The original lawsuits, which had been consolidated into a single claim, alleged that the major animation studios conspired for decades to keep wages artifically low by making secret no-poaching agreements in which studios would not cold-call other studios’ employees and wouldn’t offer more money if an artist attempted to move to another studio, among other violations of antitrust laws.

The animation studio lawyers, who represent some of America’s biggest law firms according to the Hollywood Reporter, claim that the lawsuit is invalid because the artists waited too long to file their claims: “[P]laintiffs’ attempt is futile as a matter of law and comes far too late. The statutes of limitations for their claims expired long ago.”

Lawyers for these studios also claim that their management heads haven’t taken advantage of their employees in at least five years: “In fact, [Plaintiffs] cite no allegedly wrongful communications or actions at all within the past five years.” Further, the evidence they say, only shows “a mere ‘opportunity’ to conspire,” but doesn’t outright prove that the studios did conspire.

The studio’s full motion to dismiss can be read here (PDF).
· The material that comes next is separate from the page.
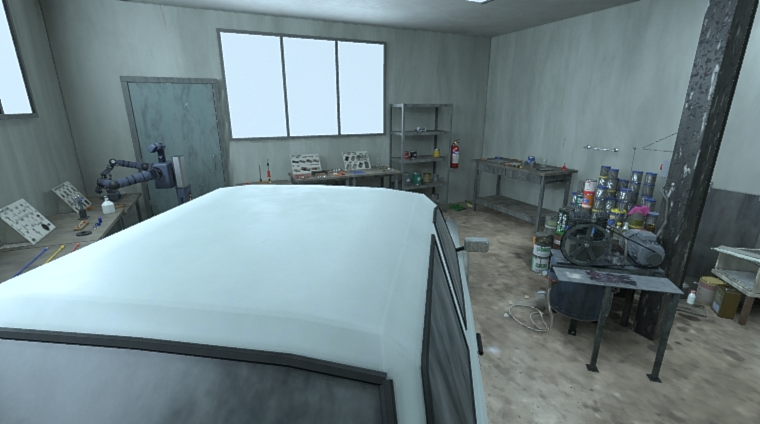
One of the key points that the studio lawyers make is that there’s no concrete evidence of wage-theft after September 8, 2010 so the claims are no longer within the statute of limitations.
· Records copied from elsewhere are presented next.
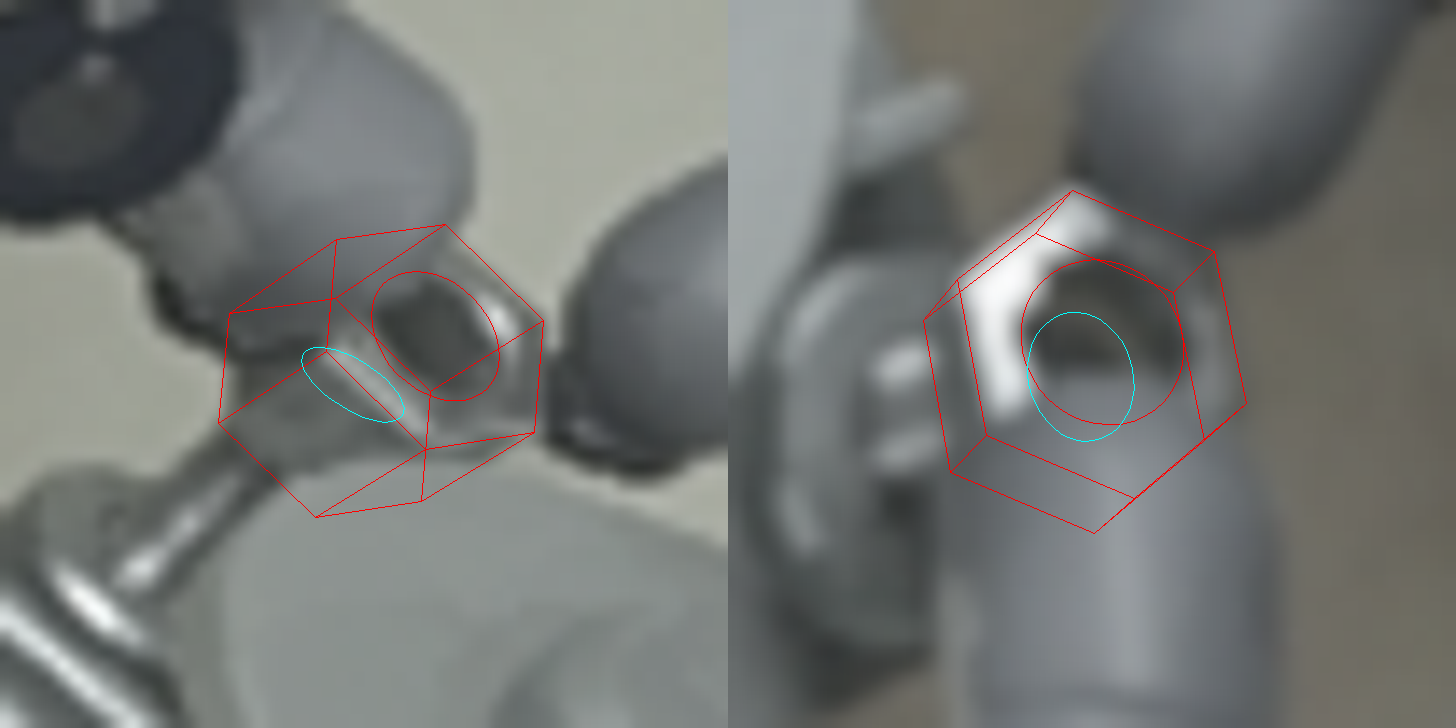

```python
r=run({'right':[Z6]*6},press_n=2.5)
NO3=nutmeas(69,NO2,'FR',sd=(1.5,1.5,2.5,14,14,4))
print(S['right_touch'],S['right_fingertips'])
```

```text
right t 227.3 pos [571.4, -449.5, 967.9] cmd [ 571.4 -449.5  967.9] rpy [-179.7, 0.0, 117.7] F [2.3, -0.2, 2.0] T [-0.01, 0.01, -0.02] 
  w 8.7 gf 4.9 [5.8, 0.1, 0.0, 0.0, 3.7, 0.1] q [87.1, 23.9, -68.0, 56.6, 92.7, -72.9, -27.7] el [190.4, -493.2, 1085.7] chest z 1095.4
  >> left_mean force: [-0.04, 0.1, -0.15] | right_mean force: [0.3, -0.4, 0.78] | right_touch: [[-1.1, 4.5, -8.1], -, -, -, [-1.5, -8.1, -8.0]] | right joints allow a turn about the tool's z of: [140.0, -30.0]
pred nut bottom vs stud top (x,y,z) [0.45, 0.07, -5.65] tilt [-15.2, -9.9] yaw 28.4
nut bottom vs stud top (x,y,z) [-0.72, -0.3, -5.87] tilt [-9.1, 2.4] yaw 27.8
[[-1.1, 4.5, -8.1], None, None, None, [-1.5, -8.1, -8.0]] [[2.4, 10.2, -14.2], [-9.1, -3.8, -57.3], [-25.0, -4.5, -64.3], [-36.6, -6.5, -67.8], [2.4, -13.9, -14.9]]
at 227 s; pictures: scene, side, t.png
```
But let’s not forget that the Department of Justice investigation into a similar wage-theft scheme in the tech industry began in 2009. That earlier investigation involved both Lucasfilm and Pixar, and it was Ed Catmull’s deposition from that investigation’s subsequent civil lawsuit that first revealed details about the wage-theft scheme in animation. It’s obvious that there would be no evidence from 2010 onward because Catmull was already under investigation. This observation is even made by the studio’s legal team: “It is highly improbable, to say the least, that parties under a DOJ [Department of Justice] investigation of their allegedly unlawful conduct would continue to engage in any such conduct while under that scrutiny.”

The motion cites dozens of previous legal precedents and engages in a fair amount of double-speak. Here’s one gem: “[P]laintiffs’ allegations that the conspiracy was ‘secret’ does not show that plaintiffs were affirmatively misled about the conspiracy’s existence.” In regards to Catmull’s efforts to bring Sony into his scheme, the studio lawyers don’t deny that Catmull attempted to do so, but argue that he shouldn’t be held accountable because “absolutely no change in Sony Pictures’ behavior resulted from his efforts.

The studios further assert that the artists who filed the suit don’t have sufficient evidence about the conspiracy such as “who, did what, to whom (or with whom) where and when?”

U.S. District Judge Lucy H. Koh will preside over the case’s next hearing on March 26, 2015 where she will consider the motion to dismiss the lawsut.